We built entire industries around this discipline. Analysts, ratings agencies, disclosure frameworks, shareholder resolutions. The logic was simple: unchecked power in a corporate structure destroys value and eventually destroys the institution. So we watch it. We measure it. We hold it accountable.

Then we went home and forgot to run the same analysis on our democracy.

Bloomberg’s Adrian Wooldridge wrote this week that money is not only corrupting American politics but turning what was once a globally admired system into a byword for plutocratic excess. He’s right. But this isn’t a surprise. A Princeton study a decade ago found that the influence of ordinary citizens on policy outcomes was at a statistically “non-significant, near-zero level.” America, the researchers concluded, was already a functional oligarchy. We just hadn’t updated our frameworks to reflect it.

Here’s what the ESG lens shows when you point it at the federal government right now:

Billionaires are 4,000 times more likely to hold office than you are. Elon Musk donated at least $132 million to the 2024 Trump campaign and now runs a government efficiency office with unchecked access to federal data and personnel decisions — while holding billions in government contracts through SpaceX and Starlink. That’s not just a conflict of interest. In any corporate governance framework, that’s a material breach. A board that allowed it would be sued.

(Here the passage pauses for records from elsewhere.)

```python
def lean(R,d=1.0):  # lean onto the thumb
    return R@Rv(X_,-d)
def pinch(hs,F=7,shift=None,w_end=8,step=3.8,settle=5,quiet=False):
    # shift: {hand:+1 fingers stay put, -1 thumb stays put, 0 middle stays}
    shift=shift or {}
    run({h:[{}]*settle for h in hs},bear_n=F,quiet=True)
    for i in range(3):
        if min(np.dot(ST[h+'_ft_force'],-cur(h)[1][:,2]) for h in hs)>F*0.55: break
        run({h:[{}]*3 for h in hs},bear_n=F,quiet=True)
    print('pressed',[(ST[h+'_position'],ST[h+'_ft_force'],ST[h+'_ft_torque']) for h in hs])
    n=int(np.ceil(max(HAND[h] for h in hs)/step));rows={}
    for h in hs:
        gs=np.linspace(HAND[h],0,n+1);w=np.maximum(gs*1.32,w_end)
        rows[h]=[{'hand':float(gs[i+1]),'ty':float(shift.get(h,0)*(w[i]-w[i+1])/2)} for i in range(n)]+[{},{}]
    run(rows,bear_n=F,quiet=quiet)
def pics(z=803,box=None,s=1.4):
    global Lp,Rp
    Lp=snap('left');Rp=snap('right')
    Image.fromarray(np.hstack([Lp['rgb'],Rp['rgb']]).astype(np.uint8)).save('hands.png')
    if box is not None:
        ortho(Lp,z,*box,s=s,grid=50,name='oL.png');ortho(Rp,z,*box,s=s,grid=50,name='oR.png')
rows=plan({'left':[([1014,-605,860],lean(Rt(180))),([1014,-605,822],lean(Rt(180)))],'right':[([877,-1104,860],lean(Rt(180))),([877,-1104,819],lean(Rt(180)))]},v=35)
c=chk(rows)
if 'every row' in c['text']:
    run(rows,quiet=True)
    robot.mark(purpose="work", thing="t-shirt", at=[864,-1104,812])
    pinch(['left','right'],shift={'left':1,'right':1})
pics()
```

Billionaire wealth is now growing three times faster than the world economy , while the policy apparatus is being staffed not by career experts but by loyalists whose allegiance runs to donors, not to the public. We call this “de-skilling” in organizational management. When a company replaces experienced professionals with political appointees, it becomes fragile. It loses institutional memory. It stops being able to respond to crises. Watch what’s happening to the FDA, the EPA, the civil service. That’s not reform. That’s organizational arson.

Teddy Roosevelt knew exactly what this was. He called it “the tyranny of mere wealth — the tyranny of a plutocracy.” He said it in 1910, when the first Gilded Age was doing to America what the second one is doing right now. Roosevelt wasn’t a radical. He was a rich man who understood that unchecked wealth concentration destroys the systems that made wealth possible in the first place.

You were handed ESG as a professional tool. It was designed to protect institutions from exactly this kind of capture. The irony is that the same forces dismantling environmental standards, rolling back social protections, and hollowing out governance accountability are the ones who spent the last decade attacking ESG as “woke capitalism.”

They attacked it because it works.

The governance failure happening in Washington right now is the largest ESG event of your professional lifetime.

We have all the frameworks to understand it. We just have to decide to use it.